Боярский сын расправил левой рукой курчавую бороду, из правой текла кровь.

Разин глядел сурово, опустил голову, будто силясь что-то вспомнить, вздохнул, ткнул концом сабли в палубу, залитую кровью.

— Дайте ему шапку! — Атаман поднял голову, лицо повеселело, когда на боярского сына нахлобучили монашеский колпак. Он шагнул вперед и выдернул саблю…

— Гей, казаки! Как бился он, сильно?

— Сатана он, батько! Бьет из пистоля не целясь и цельно, будто так надо…

Подвернулся еще казак:

— Много он наших в Волгу ссадил — хотели первым вздыбить, да сказался, вишь, что к тебе, батько!

— За удаль в бою не судят! На то бой. — Разин поднял саблю, боярский сын глядел смело в глаза атаману, подался грудью вперед.

— Шапка ладаном пахнет… чужая, монашья… Секи, атаман.

Разин засмеялся, опустил саблю, спросил:

— Как ты служил боярам?

— Служу, не кривлю душой.

— Письменный ты?

— С детских годов обучен в монастыре, потому патриарший.

— Сатана ты! Побежишь от меня или будешь служить?

— Чей хлеб ем, от того не бегу!

Разин вложил саблю.

— Живи, служи мне.

— И то спасибо.

— Гей, дайте ему руку окрутить — кровоточит!

— Раз, два! Робята-а… заворачивай стру-у-ги-и!

Струги с песнями повернули к бугру. На палубах их голубели кафтаны приставших к казакам стрельцов.

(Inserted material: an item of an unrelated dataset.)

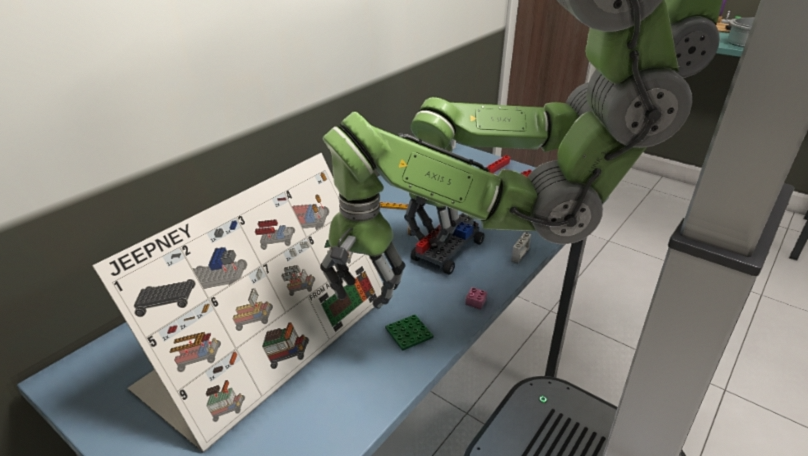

Небо светлело, белесый туман осел в низины, по серебру простора плескало размашисто голубым, отсвечивало красным вслед челнам с гребцами в запорожских шапках. Все гуще несло по воде запахами трав с широких лугов, где бродили кочующие стада кобылиц хищного Ногая. Черные птицы с деревянным карканьем садились на мертвые тела, укачиваемые исстари разгульной Волгой…

7

С ордынской стороны от берега Волги две косы песчаных, на них чернеют смоляными боками обсохшие, покинутые струги. На горе над Волгой кабак, с версту в просторных полях голубеют в знойном тумане бревенчатые стены города с воротной деревянной башней. Город четырехугольный, на углах его, кроме воротной, башен нет… За стенами города монастырь, стены церквей высятся — белеют штукатуркой, окна церквей узкие, главы жестяные.

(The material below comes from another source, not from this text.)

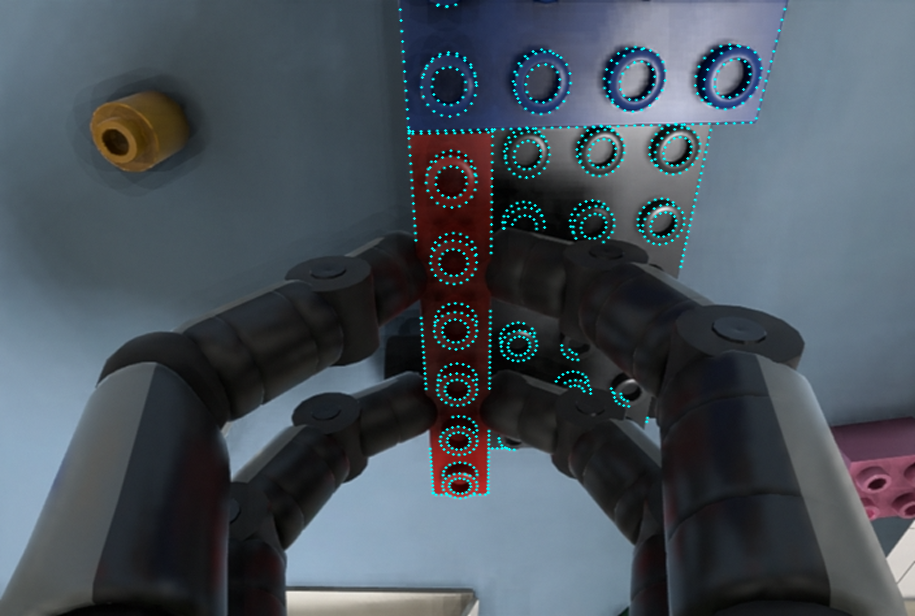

На берегу в кабаке прочная из двух половин дверь распахнута — гудят голоса питухов и бабьи взвизги хмельные. У угла кабака на камне, прислонясь спиной к толстой жерди с кабацким знаком — помелом наверху, сидит стрелец в малиновом, выцветшем на плечах кафтане. В глаза стрельцу с Волги бьет белым блеском, стрелец жмурится, бороздит по песку острием бердыша. Ему хочется делать то же, что перед ним шагах в пяти на откосе делают два солдата с короткими саблями в пыльных епанчах.

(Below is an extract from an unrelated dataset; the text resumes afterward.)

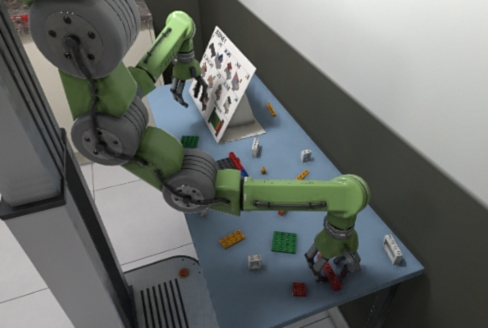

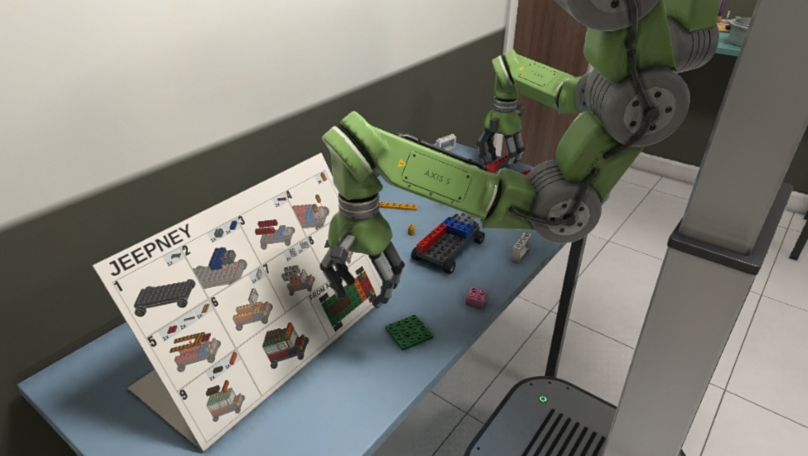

Солдаты обхватили пьяную краснощекую бабу, пыля песок, грузно впахиваются в него стоптанными лаптями, и, потные, хмельные, бормочут:

— Ты укройся, миляга, в япанчу… Шалая! Она сдох даст и младеню твому — вишь, палит небушко!..



У бабы на руках в тряпье ребенок посинел от бесполезного плача и больше не издает звука, лишь шевелит ртом.

— Ты титьку ему сунь! И покеда суслит… я тя… сама знаешь… сласть!

Баба мотает головой.

— Ой, косоротой! Мне ище ране мамонька заказала: мужиков-псов любить с младенем у титьки — бешеной буде младень-от…

— Истинно! То мужиков, а мы с Васем — солдаты…

Баба пьяно смеется:

— Солдат не к месту! А хто для солдата миронью запас?

— Во што, чуй! У солдата в кажинной бабе доля… Вась, лапай младеня — я жонку япанчей укрою!

— Краше тогда в кабаке, за бочками.

— За ноги выволокут, не дадут, плоть твою всю огадят. Япанча — она те что баня. Держи, Вась!

Солдат тащит у бабы ребенка, передает, другой держит ребенка вверх ногами. Первый широкой епанчей окручивает себя и бабу — оба валятся в песок, от них пахнет потом, водкой, и пылит кругом…

— О, черт! Умял-таки бабу…

Стрелец расплывается в улыбку, прибавляет громко, бороздя песок оружием:

— Эх, солдаты, вам ужо на ужину батоги-и.

— Молчи, мать твою перекати, разбойничий кафтан!

— Ты, полой рот, поправь младеня, заклекнется! Я на тя тогда послух у судьи — в ответ хошь стать?

Солдат поправил ребенка, качает его на руках, а стрельцу говорит:

— Бабу тебе жальче — не робенка?

— Жалеть? Хи! Немало их под вами валяется.

— На-кось, курь! Не на Москве, носов за курево не режут.

Солдат тащит из глубокого кармана епанчи трубку и кисет.

— Запасливый ты! — Стрелец курит, смотрит на Волгу.